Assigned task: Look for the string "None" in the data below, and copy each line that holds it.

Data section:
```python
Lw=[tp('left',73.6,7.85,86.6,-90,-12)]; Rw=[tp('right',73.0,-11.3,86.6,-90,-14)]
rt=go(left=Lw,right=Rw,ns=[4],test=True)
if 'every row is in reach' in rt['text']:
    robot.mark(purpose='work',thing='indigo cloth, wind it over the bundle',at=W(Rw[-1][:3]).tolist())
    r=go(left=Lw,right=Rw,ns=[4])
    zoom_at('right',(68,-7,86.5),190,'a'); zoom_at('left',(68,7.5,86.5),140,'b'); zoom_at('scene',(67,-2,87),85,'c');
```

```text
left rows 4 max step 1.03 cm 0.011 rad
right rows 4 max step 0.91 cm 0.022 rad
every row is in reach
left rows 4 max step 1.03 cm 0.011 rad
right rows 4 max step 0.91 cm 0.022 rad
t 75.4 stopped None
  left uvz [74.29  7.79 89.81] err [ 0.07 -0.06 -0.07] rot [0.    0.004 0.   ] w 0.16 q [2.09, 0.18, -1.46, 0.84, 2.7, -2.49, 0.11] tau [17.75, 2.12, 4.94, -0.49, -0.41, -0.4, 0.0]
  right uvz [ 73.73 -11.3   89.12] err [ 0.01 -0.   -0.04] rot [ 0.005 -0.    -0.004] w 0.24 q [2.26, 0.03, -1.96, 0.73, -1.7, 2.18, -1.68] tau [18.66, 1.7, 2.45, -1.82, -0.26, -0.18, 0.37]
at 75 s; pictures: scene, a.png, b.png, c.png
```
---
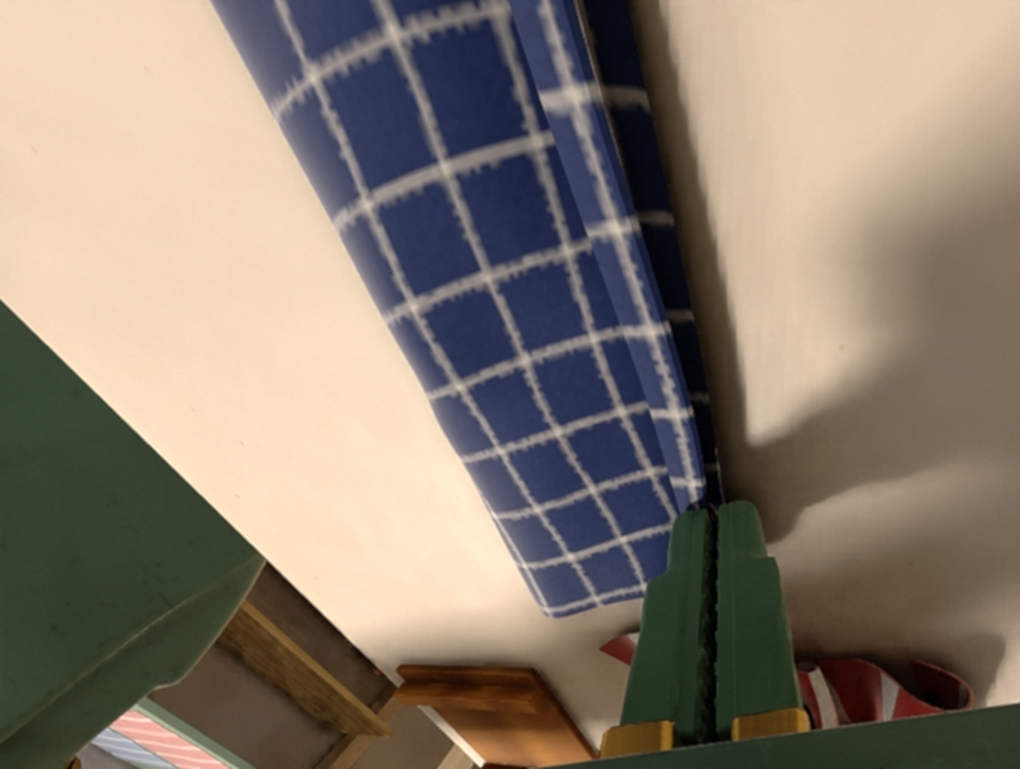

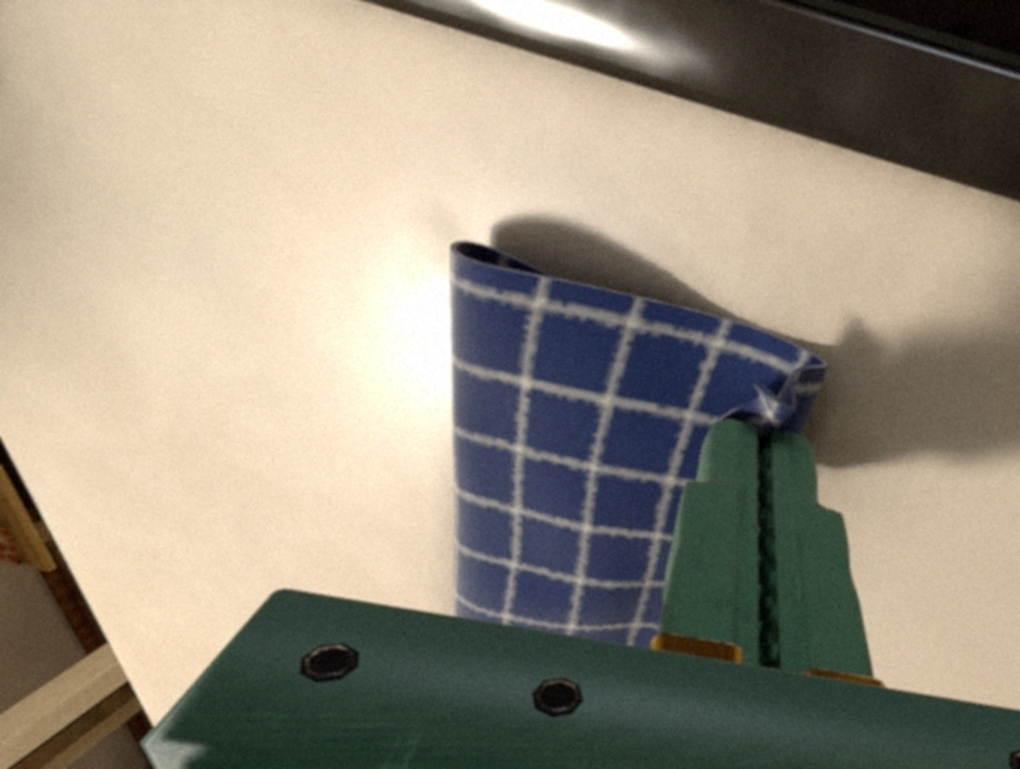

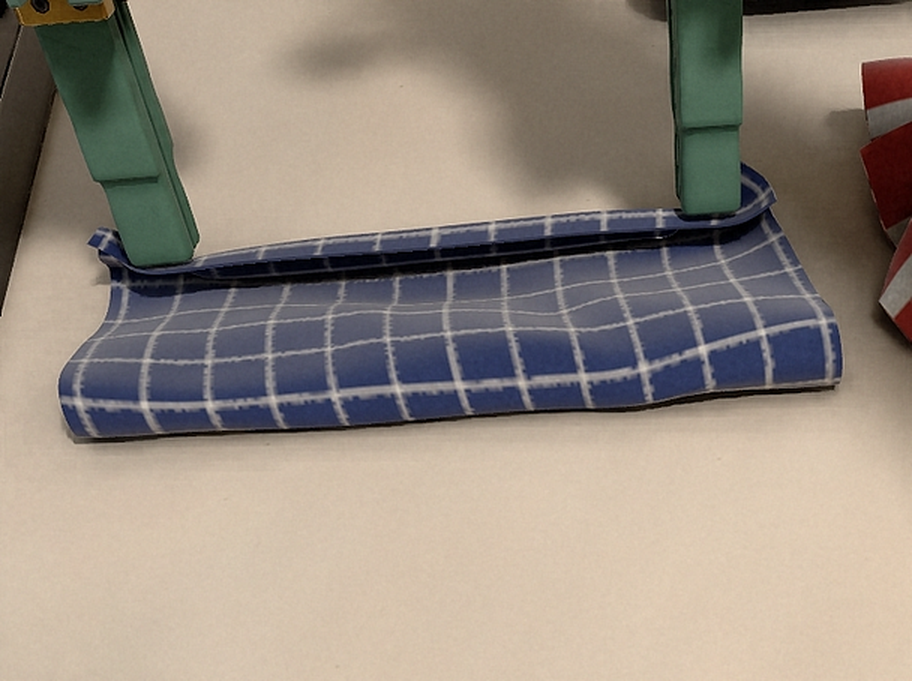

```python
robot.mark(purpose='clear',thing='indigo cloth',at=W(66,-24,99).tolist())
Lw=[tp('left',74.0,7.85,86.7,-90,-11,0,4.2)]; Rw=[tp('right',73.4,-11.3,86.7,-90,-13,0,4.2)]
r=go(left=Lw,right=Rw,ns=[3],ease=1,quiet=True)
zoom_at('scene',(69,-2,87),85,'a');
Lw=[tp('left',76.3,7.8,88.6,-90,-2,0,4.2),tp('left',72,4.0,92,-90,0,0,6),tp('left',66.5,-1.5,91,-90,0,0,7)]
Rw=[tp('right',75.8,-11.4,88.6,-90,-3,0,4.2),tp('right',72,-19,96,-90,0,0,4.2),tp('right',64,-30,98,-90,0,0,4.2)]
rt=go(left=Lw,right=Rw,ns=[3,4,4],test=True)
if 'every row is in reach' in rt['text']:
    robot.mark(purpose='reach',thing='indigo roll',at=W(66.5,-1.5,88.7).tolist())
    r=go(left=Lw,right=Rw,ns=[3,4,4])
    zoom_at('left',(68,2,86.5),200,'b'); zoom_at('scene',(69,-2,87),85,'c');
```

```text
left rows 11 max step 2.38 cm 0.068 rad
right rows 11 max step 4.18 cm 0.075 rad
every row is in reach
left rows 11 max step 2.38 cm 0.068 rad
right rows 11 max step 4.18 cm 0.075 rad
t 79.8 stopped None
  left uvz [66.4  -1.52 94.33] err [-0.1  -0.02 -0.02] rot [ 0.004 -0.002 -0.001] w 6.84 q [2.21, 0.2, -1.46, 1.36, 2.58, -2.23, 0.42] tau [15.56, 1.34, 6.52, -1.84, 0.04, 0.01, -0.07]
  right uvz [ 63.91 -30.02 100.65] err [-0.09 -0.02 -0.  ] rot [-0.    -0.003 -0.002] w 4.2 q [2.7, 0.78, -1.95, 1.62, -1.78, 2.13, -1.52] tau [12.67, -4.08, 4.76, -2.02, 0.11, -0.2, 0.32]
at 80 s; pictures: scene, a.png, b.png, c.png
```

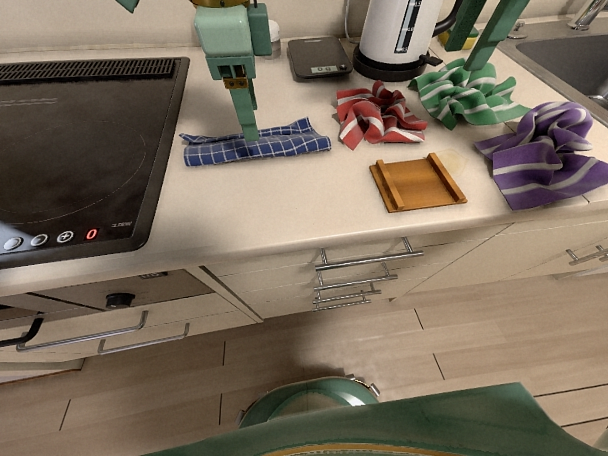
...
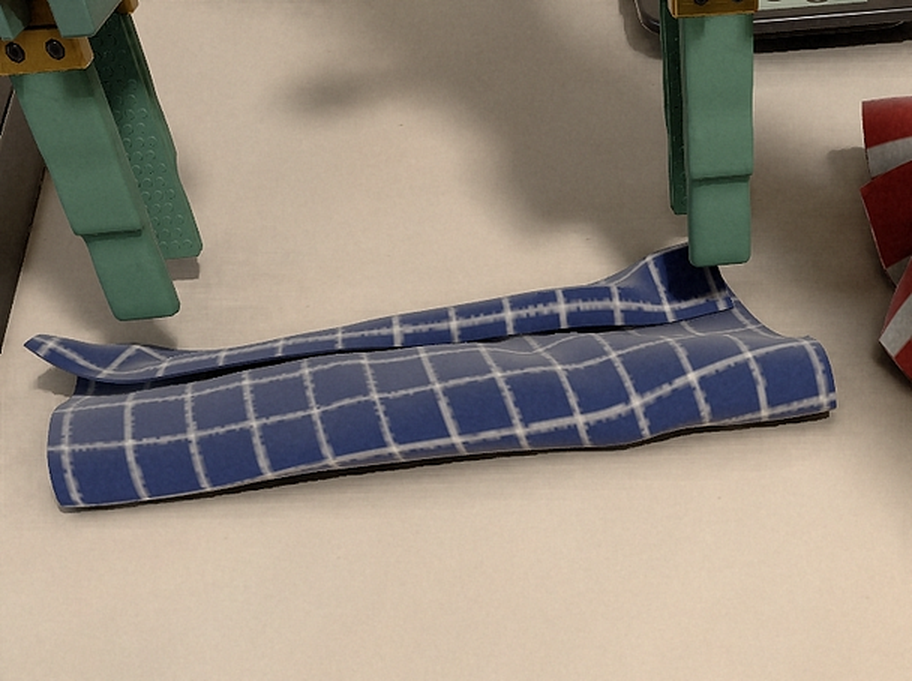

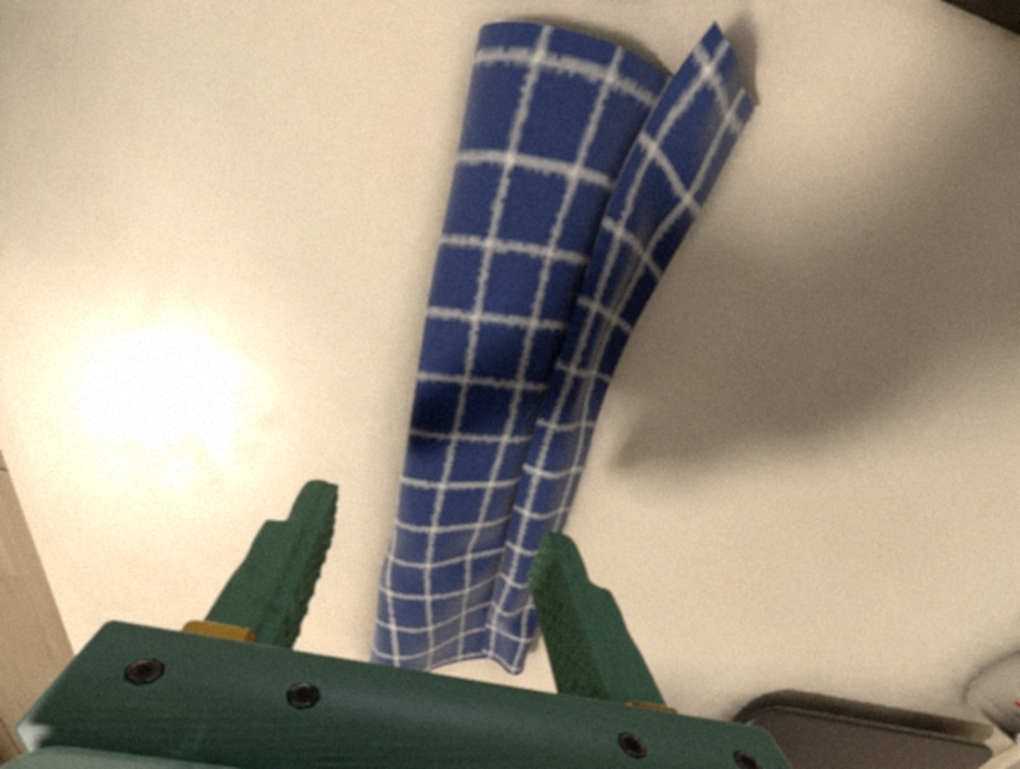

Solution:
t 75.4 stopped None
t 79.8 stopped None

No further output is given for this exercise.